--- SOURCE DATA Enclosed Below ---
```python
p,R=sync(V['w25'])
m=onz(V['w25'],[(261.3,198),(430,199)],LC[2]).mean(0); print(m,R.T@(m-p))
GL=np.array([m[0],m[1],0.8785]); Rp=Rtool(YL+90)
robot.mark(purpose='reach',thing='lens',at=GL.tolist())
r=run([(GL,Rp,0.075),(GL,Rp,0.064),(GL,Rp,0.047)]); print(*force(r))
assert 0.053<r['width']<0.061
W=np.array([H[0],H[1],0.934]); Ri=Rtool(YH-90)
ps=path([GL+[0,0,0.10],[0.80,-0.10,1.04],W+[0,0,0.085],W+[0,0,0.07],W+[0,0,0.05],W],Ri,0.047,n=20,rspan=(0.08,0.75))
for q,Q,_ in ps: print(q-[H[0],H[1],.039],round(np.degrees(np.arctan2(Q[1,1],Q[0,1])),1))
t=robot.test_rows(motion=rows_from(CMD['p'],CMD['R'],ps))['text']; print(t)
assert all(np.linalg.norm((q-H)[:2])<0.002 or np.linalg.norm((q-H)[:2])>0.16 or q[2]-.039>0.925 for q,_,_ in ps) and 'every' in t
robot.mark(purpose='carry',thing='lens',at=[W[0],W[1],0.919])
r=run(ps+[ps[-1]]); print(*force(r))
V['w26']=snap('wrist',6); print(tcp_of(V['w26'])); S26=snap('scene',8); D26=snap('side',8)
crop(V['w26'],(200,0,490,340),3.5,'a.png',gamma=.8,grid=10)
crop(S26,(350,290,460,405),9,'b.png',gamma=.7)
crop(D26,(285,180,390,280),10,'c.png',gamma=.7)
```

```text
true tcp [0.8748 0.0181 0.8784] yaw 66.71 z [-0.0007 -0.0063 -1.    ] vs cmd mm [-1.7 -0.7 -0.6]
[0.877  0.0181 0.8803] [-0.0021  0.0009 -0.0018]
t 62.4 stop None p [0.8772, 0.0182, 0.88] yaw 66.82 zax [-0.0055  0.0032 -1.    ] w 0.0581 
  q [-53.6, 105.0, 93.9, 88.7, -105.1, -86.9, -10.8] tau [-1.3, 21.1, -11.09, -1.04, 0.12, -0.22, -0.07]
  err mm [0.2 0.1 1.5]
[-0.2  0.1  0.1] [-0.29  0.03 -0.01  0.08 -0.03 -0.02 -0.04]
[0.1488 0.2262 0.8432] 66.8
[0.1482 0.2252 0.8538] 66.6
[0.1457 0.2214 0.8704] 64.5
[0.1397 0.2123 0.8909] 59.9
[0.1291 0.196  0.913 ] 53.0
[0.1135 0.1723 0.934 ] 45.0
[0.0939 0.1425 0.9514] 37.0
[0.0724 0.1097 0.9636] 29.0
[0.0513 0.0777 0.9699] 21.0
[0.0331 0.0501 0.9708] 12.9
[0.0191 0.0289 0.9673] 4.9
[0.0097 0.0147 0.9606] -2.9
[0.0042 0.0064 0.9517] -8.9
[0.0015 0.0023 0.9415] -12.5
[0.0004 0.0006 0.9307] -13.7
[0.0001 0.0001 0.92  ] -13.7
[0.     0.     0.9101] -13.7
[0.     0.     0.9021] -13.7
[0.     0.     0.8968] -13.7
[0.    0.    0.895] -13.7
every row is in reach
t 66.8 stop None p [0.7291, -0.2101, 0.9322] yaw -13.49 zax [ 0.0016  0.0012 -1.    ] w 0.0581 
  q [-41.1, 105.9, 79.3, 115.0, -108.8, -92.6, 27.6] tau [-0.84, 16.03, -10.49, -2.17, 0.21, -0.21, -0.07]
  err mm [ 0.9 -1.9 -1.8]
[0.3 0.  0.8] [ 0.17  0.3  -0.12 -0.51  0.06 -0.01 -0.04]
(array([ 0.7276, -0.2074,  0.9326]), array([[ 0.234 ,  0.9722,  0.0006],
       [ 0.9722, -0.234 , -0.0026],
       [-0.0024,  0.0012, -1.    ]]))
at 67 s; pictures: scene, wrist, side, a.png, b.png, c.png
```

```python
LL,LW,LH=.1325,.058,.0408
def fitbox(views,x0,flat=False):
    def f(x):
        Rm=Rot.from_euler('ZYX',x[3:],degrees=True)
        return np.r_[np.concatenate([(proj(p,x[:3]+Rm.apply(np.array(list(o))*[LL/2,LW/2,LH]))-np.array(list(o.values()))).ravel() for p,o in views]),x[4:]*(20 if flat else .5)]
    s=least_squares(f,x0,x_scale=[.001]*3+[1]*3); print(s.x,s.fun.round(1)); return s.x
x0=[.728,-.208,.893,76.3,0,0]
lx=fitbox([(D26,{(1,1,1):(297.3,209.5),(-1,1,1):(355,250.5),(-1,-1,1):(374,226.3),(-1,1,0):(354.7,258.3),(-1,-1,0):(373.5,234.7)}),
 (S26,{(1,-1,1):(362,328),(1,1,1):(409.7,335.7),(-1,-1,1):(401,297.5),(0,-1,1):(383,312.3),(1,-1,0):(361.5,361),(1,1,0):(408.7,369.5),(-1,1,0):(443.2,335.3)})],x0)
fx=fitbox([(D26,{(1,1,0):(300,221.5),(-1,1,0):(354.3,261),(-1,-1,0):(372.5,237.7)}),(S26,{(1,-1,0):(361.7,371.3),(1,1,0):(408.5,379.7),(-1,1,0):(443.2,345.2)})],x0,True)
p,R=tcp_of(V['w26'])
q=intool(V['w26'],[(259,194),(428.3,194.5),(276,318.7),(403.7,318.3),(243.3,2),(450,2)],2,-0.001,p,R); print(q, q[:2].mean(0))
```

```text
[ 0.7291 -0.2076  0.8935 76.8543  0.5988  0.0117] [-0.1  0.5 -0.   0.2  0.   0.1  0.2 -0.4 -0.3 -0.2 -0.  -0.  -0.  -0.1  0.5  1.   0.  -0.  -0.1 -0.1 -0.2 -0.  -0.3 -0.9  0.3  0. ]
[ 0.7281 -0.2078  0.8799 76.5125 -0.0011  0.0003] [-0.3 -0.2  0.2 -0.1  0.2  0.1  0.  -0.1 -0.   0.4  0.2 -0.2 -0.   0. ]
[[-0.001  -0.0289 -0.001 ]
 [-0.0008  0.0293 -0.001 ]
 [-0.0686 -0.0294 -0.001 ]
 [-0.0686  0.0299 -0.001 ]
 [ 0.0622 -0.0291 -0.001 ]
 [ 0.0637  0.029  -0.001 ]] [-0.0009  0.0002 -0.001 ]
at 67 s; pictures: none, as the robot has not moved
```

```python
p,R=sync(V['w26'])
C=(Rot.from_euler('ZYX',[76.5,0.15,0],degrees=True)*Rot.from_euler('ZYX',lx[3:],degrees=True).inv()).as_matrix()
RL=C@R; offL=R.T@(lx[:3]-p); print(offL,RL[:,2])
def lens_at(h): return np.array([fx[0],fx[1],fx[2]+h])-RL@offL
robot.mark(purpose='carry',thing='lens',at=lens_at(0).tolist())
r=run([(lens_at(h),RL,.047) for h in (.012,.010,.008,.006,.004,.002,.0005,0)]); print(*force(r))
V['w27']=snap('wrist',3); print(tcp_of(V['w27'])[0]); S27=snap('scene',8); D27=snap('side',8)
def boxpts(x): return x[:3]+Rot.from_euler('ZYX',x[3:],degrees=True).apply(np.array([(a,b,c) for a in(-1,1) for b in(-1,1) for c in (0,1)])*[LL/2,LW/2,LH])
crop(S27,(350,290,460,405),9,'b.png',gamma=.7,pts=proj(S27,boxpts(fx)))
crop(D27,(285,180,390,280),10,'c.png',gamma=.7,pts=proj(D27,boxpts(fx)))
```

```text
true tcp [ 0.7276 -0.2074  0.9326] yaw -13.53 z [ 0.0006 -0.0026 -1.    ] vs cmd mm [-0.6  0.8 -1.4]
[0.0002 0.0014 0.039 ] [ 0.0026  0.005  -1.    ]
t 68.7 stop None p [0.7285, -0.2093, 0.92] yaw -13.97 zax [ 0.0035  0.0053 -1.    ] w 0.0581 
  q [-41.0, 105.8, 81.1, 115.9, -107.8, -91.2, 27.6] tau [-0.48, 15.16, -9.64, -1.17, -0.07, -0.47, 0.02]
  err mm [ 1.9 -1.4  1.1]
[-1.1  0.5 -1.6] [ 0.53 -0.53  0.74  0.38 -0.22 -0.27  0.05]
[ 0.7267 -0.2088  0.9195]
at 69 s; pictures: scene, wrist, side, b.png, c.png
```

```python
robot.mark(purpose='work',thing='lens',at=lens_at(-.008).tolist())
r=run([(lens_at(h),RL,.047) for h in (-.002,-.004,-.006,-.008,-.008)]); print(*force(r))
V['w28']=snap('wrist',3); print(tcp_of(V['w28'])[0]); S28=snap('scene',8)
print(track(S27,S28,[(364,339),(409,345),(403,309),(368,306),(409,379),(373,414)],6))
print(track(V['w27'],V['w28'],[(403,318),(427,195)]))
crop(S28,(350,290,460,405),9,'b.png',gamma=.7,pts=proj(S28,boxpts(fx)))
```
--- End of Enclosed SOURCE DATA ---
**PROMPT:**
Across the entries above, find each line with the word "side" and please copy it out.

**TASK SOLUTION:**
V['w26']=snap('wrist',6); print(tcp_of(V['w26'])); S26=snap('scene',8); D26=snap('side',8)
at 67 s; pictures: scene, wrist, side, a.png, b.png, c.png
V['w27']=snap('wrist',3); print(tcp_of(V['w27'])[0]); S27=snap('scene',8); D27=snap('side',8)
at 69 s; pictures: scene, wrist, side, b.png, c.png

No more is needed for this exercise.